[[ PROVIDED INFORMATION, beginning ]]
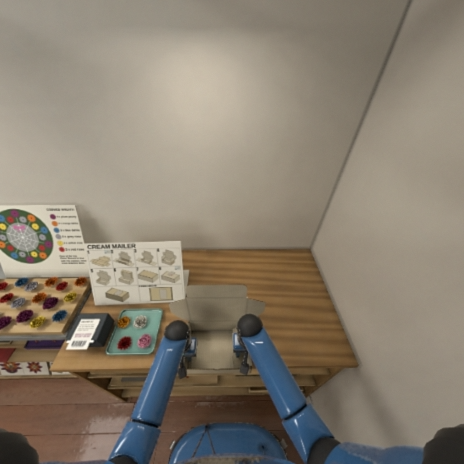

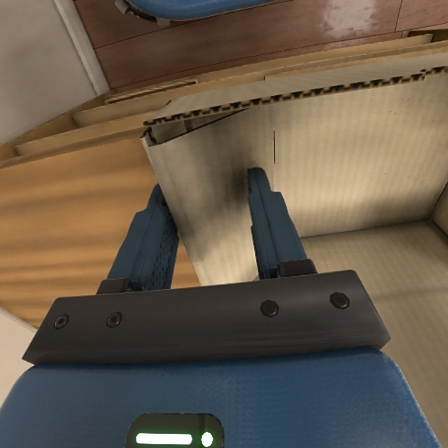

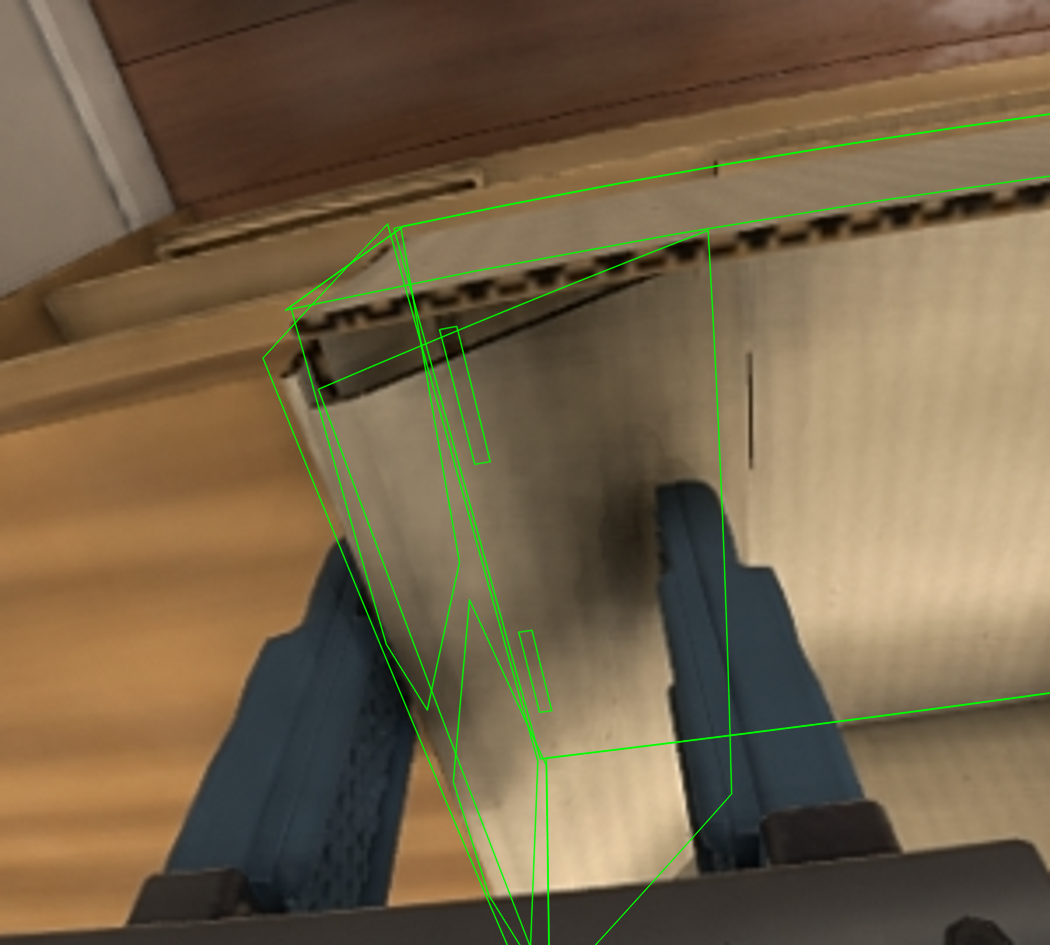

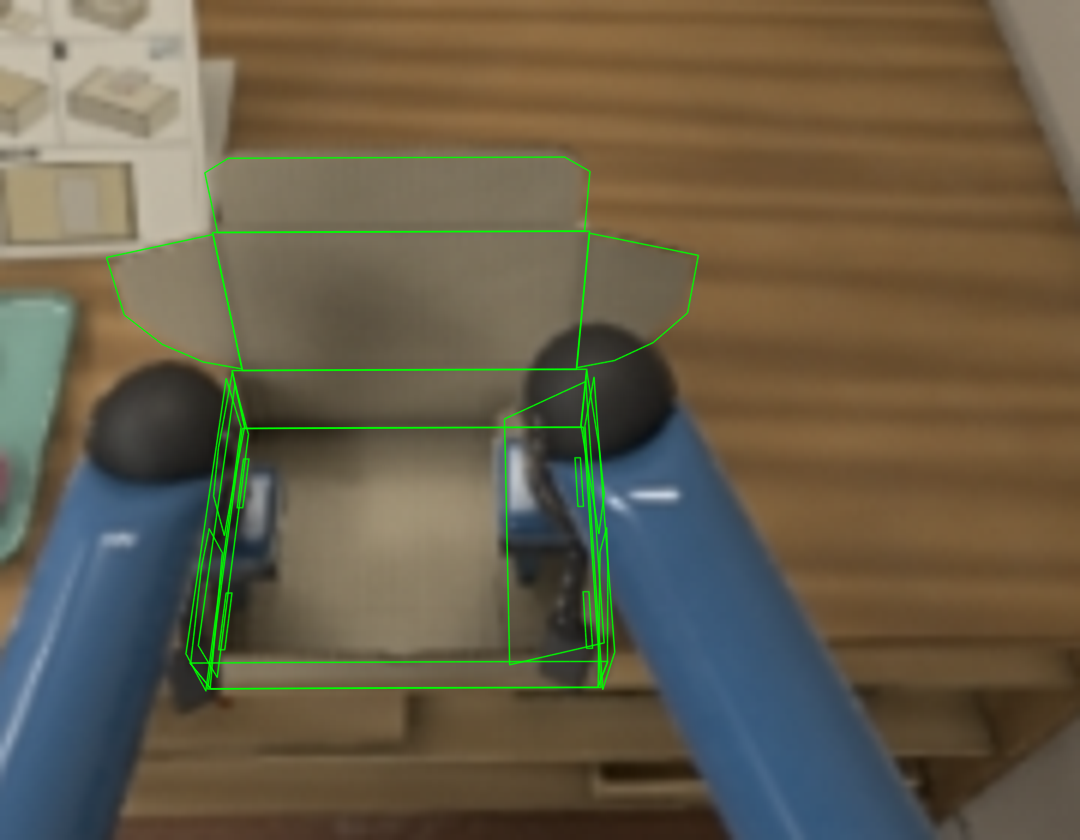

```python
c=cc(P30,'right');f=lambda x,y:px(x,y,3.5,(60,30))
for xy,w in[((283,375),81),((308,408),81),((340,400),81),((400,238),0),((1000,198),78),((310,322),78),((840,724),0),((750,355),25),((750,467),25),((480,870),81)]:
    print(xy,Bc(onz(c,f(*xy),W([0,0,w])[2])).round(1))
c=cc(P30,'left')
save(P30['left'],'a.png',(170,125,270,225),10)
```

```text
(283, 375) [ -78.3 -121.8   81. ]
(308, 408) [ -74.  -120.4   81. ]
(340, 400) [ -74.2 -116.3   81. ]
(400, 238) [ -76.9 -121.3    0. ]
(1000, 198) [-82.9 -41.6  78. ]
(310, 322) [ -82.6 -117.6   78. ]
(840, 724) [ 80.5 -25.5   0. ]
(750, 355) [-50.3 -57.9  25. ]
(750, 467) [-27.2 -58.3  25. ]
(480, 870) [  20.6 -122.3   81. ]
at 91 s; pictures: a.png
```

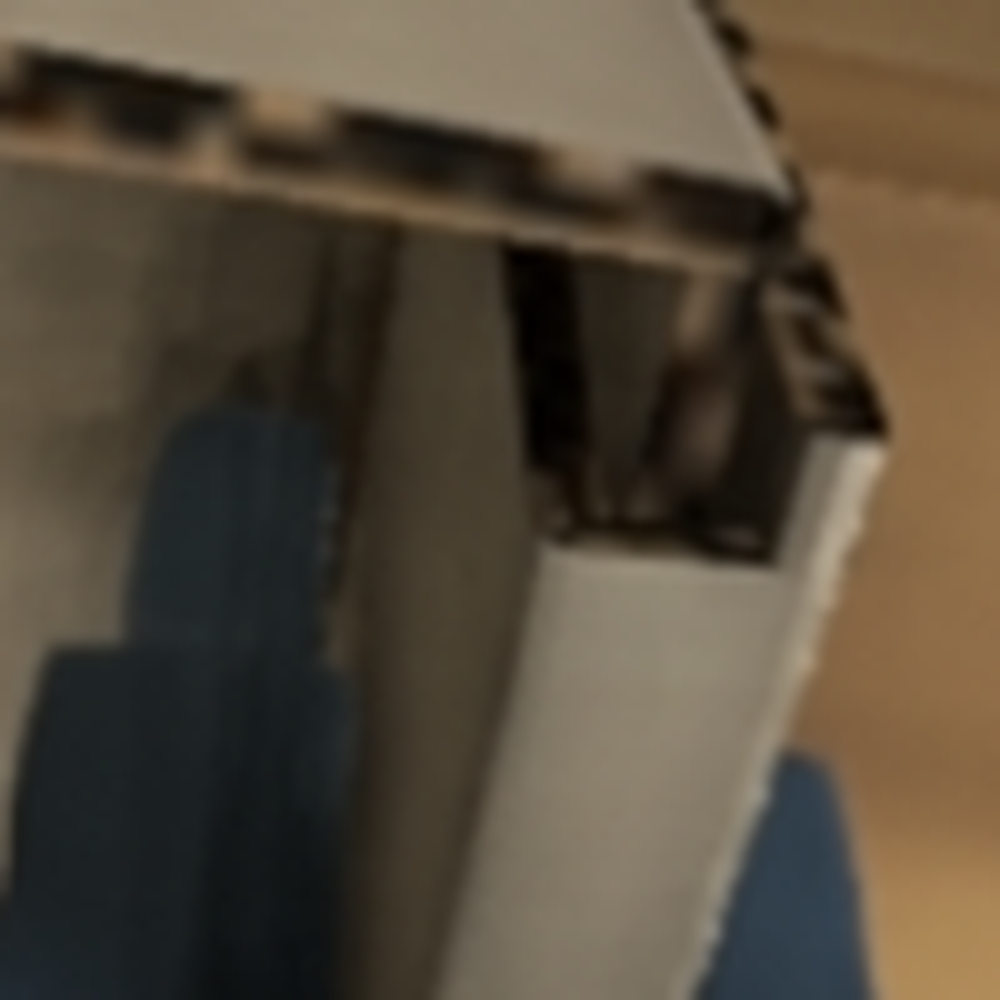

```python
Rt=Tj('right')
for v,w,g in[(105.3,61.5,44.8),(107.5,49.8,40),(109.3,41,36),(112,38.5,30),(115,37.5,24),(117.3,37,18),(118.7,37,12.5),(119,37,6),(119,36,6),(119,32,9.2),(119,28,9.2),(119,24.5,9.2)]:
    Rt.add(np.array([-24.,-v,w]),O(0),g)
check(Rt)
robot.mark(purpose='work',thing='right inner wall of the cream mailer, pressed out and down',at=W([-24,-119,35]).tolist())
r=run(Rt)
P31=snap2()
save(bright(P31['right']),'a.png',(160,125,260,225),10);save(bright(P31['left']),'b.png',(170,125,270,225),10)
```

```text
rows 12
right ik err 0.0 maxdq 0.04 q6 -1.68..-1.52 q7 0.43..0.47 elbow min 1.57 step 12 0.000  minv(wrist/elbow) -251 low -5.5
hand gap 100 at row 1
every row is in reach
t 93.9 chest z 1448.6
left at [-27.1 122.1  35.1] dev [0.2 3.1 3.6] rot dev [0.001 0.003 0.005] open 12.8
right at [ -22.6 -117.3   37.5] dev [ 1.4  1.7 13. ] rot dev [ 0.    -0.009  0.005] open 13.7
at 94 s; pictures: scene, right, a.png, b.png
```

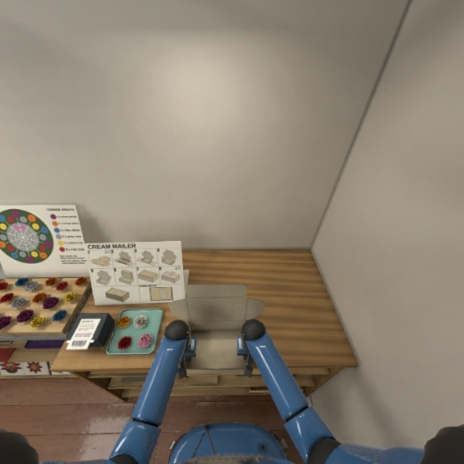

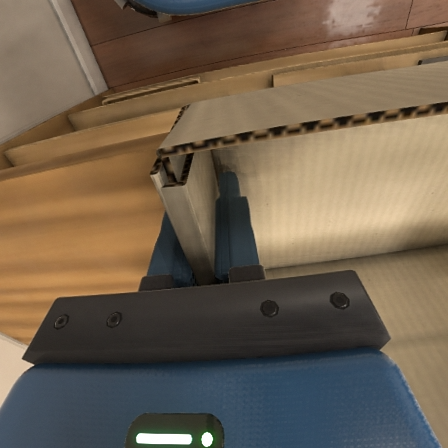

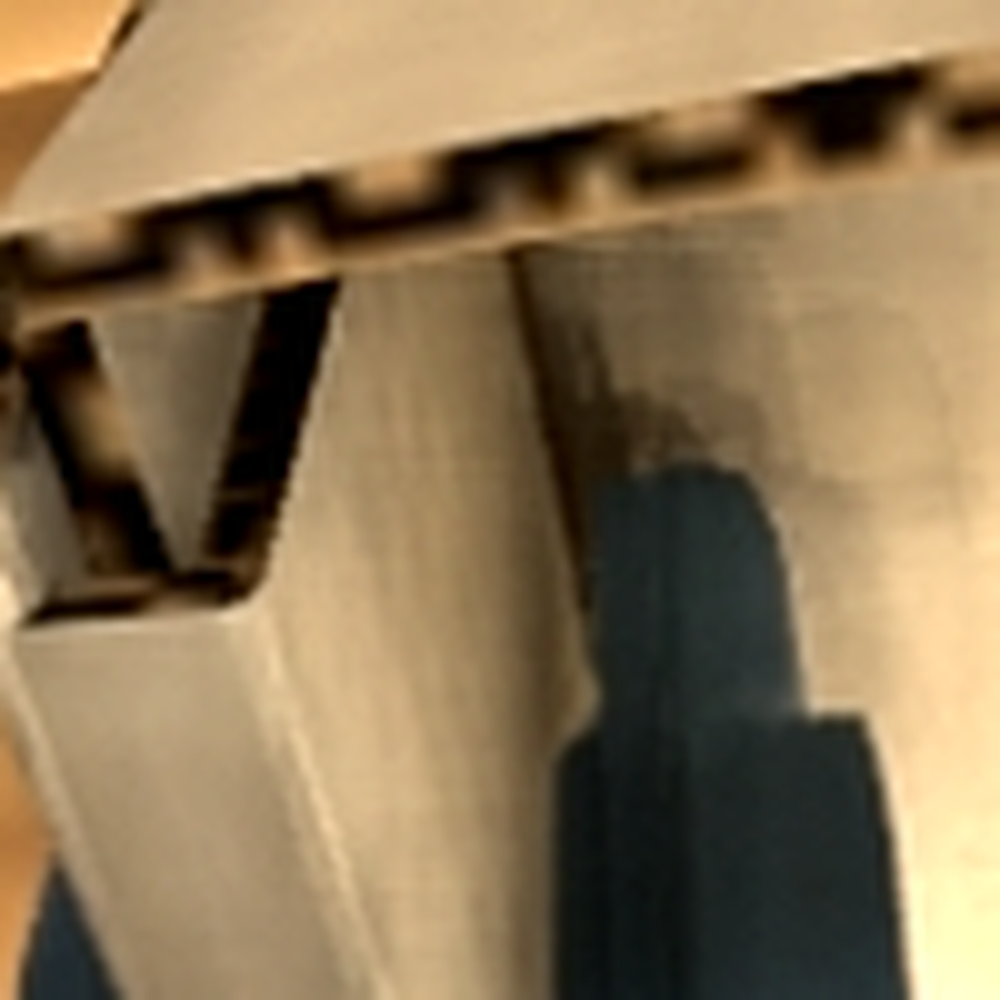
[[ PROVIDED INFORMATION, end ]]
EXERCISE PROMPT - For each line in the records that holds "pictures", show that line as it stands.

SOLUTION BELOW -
at 91 s; pictures: a.png
at 94 s; pictures: scene, right, a.png, b.png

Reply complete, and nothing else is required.